Stamp Duty Land Tax
Rates
As widely expected, the Chancellor announced increases in SDLT on high-value properties. This was presented as a measure which would balance the proposed cut in the 50% rate, although there are far more 50% taxpayers than purchasers of £2m properties. A new 7% rate will apply to transfers of residential property for more than £2m where the date of completion is after 21 March 2012. A transitional measure should preserve the benefit of the former rate (5%) where an unconditional contract had been made by Budget day.
Anti-avoidance
Also as widely expected, the Chancellor announced measures to close down the widespread avoidance of SDLT on high value residences involving the transfer of the property to a company, usually registered offshore. It is then possible to sell the shares in the company rather than the property, attracting a 0.5% charge to Stamp Duty (or no tax at all) instead of the 5% applicable to transfers of land.

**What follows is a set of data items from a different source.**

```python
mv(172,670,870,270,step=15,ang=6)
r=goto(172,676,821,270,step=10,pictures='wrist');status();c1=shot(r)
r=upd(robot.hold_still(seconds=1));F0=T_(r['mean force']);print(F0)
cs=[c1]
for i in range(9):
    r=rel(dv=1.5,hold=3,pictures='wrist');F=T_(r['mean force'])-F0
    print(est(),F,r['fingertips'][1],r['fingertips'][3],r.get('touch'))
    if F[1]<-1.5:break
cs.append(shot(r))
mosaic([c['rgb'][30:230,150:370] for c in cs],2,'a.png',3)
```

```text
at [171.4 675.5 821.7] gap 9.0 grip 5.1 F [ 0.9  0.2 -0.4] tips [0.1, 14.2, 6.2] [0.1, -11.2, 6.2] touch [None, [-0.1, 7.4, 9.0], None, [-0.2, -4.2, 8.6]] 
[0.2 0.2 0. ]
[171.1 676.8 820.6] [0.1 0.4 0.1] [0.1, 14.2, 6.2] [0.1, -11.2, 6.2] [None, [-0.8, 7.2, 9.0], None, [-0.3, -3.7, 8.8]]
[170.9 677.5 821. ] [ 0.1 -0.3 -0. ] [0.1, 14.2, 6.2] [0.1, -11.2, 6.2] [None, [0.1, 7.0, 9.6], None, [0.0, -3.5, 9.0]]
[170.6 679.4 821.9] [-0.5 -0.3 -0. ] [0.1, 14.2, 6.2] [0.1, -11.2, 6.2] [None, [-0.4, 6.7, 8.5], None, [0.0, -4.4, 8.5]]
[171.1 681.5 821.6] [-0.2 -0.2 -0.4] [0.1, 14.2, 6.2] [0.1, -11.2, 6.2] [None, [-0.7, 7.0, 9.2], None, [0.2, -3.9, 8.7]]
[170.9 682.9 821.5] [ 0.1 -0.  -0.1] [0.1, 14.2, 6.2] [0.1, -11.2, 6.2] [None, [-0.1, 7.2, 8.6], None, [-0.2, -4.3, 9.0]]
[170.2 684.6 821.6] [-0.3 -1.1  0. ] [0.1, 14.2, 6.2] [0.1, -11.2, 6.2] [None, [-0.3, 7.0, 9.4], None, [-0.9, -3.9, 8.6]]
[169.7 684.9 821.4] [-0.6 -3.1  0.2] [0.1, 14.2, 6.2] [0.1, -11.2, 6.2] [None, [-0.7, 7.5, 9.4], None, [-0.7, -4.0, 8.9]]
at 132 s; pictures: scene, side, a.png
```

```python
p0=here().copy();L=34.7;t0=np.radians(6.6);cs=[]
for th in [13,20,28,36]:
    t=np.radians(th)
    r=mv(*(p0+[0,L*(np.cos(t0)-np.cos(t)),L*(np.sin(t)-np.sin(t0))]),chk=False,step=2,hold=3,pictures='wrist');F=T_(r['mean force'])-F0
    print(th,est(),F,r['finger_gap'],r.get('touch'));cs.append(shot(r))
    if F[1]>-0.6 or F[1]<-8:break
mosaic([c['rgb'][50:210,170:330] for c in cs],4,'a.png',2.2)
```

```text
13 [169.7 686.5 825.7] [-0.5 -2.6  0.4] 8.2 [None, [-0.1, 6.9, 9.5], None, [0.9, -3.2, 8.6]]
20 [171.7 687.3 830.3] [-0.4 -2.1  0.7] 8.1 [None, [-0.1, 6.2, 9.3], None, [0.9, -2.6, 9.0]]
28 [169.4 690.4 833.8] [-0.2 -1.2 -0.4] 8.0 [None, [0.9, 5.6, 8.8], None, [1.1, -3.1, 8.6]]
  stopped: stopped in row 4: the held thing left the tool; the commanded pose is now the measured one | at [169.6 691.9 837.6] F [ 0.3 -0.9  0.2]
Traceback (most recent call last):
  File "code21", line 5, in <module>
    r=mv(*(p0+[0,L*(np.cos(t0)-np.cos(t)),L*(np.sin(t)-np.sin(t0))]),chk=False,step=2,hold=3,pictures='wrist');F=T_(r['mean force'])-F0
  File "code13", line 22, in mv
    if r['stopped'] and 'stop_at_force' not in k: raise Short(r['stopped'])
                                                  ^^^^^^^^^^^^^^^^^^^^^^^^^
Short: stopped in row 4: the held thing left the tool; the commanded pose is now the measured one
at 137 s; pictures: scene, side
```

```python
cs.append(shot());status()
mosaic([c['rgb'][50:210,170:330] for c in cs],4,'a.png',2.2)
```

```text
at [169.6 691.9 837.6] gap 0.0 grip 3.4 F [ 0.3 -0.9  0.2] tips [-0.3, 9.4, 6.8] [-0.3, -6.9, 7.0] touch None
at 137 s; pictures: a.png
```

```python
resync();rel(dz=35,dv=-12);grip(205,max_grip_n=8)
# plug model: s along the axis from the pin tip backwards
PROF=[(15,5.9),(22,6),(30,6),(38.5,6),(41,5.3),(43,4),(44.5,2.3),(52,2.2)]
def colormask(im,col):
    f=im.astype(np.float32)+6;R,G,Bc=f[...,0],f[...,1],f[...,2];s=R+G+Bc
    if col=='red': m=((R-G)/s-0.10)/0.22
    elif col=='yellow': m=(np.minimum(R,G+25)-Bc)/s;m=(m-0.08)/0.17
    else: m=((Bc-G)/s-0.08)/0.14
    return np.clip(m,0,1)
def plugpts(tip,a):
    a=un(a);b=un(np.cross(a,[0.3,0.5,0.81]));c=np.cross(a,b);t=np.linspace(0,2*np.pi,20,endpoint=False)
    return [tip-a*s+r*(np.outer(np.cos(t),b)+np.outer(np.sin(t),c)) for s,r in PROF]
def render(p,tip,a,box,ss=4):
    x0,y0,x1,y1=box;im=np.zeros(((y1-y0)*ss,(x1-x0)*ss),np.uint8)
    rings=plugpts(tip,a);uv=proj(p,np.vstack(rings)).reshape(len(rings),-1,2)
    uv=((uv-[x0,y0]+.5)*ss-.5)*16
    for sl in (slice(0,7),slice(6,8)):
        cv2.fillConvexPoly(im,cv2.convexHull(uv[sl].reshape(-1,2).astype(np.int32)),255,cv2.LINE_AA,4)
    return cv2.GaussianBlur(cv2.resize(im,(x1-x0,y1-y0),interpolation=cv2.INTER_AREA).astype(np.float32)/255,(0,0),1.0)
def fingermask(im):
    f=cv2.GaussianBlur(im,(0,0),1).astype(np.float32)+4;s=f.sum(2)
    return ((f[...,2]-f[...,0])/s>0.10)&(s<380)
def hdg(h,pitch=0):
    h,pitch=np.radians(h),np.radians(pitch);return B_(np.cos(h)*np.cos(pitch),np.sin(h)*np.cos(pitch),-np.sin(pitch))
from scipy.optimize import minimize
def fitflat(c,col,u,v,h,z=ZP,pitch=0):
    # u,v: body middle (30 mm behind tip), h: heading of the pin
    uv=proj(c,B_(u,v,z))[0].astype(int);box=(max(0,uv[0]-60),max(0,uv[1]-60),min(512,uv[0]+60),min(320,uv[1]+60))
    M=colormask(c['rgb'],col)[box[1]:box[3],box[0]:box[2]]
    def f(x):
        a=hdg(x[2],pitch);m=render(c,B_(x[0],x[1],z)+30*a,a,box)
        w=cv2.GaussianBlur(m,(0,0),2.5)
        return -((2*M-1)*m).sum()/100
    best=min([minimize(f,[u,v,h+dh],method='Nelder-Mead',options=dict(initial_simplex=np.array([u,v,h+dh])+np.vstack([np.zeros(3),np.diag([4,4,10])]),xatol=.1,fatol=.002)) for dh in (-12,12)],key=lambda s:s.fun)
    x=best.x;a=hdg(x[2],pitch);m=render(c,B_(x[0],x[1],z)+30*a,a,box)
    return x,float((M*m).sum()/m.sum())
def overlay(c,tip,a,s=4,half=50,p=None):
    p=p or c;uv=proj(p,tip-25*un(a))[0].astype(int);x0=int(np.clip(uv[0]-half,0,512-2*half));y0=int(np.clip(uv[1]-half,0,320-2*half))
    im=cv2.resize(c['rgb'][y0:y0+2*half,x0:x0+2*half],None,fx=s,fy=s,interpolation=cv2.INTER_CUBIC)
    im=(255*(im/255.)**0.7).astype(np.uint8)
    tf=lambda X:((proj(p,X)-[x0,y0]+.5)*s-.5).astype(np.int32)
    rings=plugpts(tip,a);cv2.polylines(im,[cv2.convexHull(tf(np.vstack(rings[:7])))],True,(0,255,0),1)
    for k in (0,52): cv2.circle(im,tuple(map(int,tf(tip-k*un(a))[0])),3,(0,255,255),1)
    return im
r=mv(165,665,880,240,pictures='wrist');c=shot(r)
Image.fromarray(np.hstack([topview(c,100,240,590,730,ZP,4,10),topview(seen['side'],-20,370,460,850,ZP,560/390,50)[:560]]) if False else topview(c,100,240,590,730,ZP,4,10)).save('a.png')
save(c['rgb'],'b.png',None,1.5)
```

A new charge at 15% will apply with immediate effect to transfers of a residential property worth over £2m into a company. The avoidance will still be possible after that, but such a huge upfront charge is likely to make it unattractive.
Mr Osborne also announced a consultation exercise on possible ways of levying annual charges on those who have already set up such structures. He said he found aggressive tax avoidance of this type ‘morally repugnant’ and stated that those who engaged in it had been warned that the tax law would be used to make sure they paid an appropriate amount.